On the Robin spectrum for the hemisphere

TL;DR

This paper investigates the spectral properties of the Laplacian with Robin boundary conditions on the hemisphere, revealing clustering behavior, bounds on eigenvalue gaps, and the distribution of eigenvalue spacings.

Contribution

It provides new bounds on eigenvalue gaps, characterizes multiplicities, and establishes the limiting spacing distribution for Robin eigenvalues on the hemisphere.

Findings

Eigenvalues cluster around the Neumann spectrum.

Eigenvalue gaps are unbounded with positive Robin parameter.

The spacing distribution converges to a delta function at zero.

Abstract

We study the spectrum of the Laplacian on the hemisphere with Robin boundary conditions. It is found that the eigenvalues fall into small clusters around the Neumann spectrum, and satisfy a Szeg\H{o} type limit theorem.
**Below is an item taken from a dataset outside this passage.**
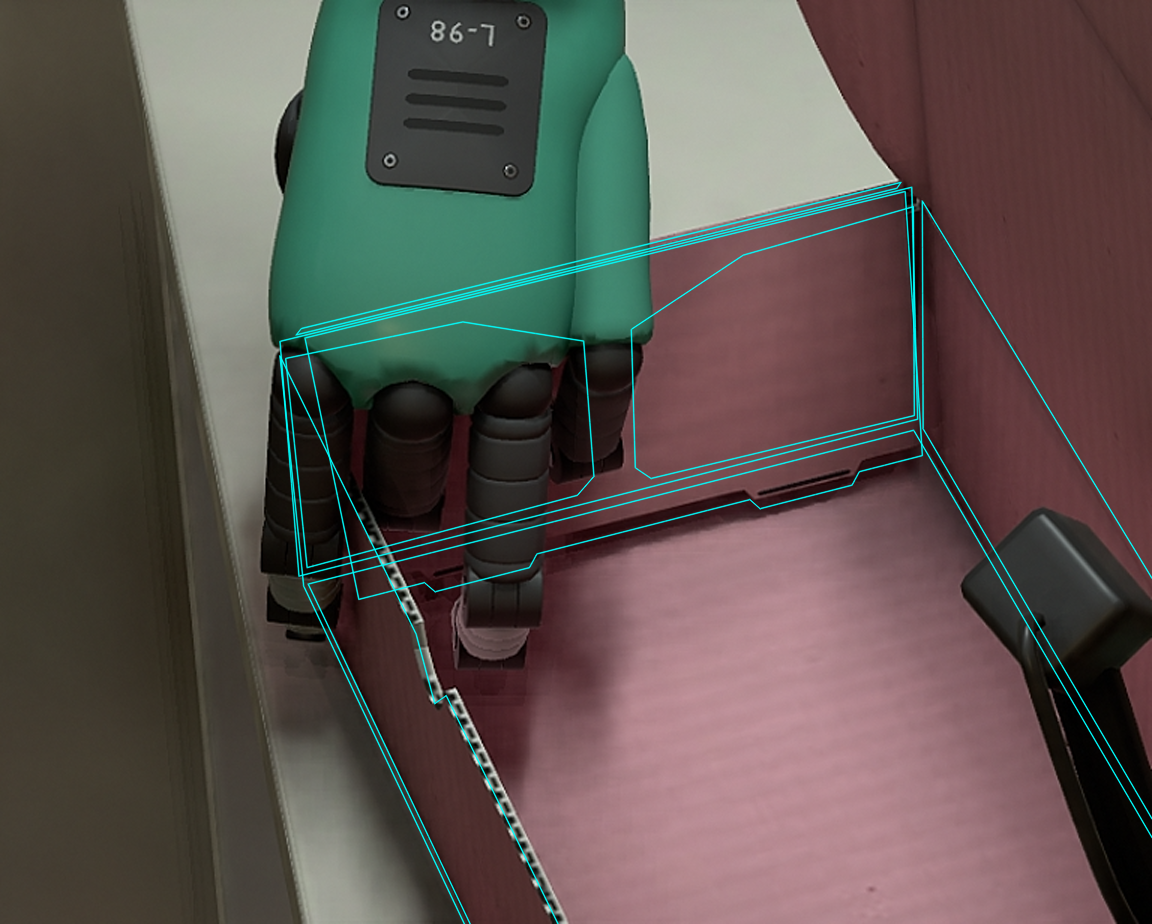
Sharp upper and lower bounds for the gaps between the Robin and Neumann eigenvalues are derived, showing in particular that these are unbounded. Further, it is shown that except for a systematic double multiplicity, there are no multiplicities in the spectrum as soon as the Robin parameter is positive, unlike the Neumann case which is highly degenerate. Finally, the limiting spacing distribution of the desymmetrized spectrum is proved to be the delta function at the origin.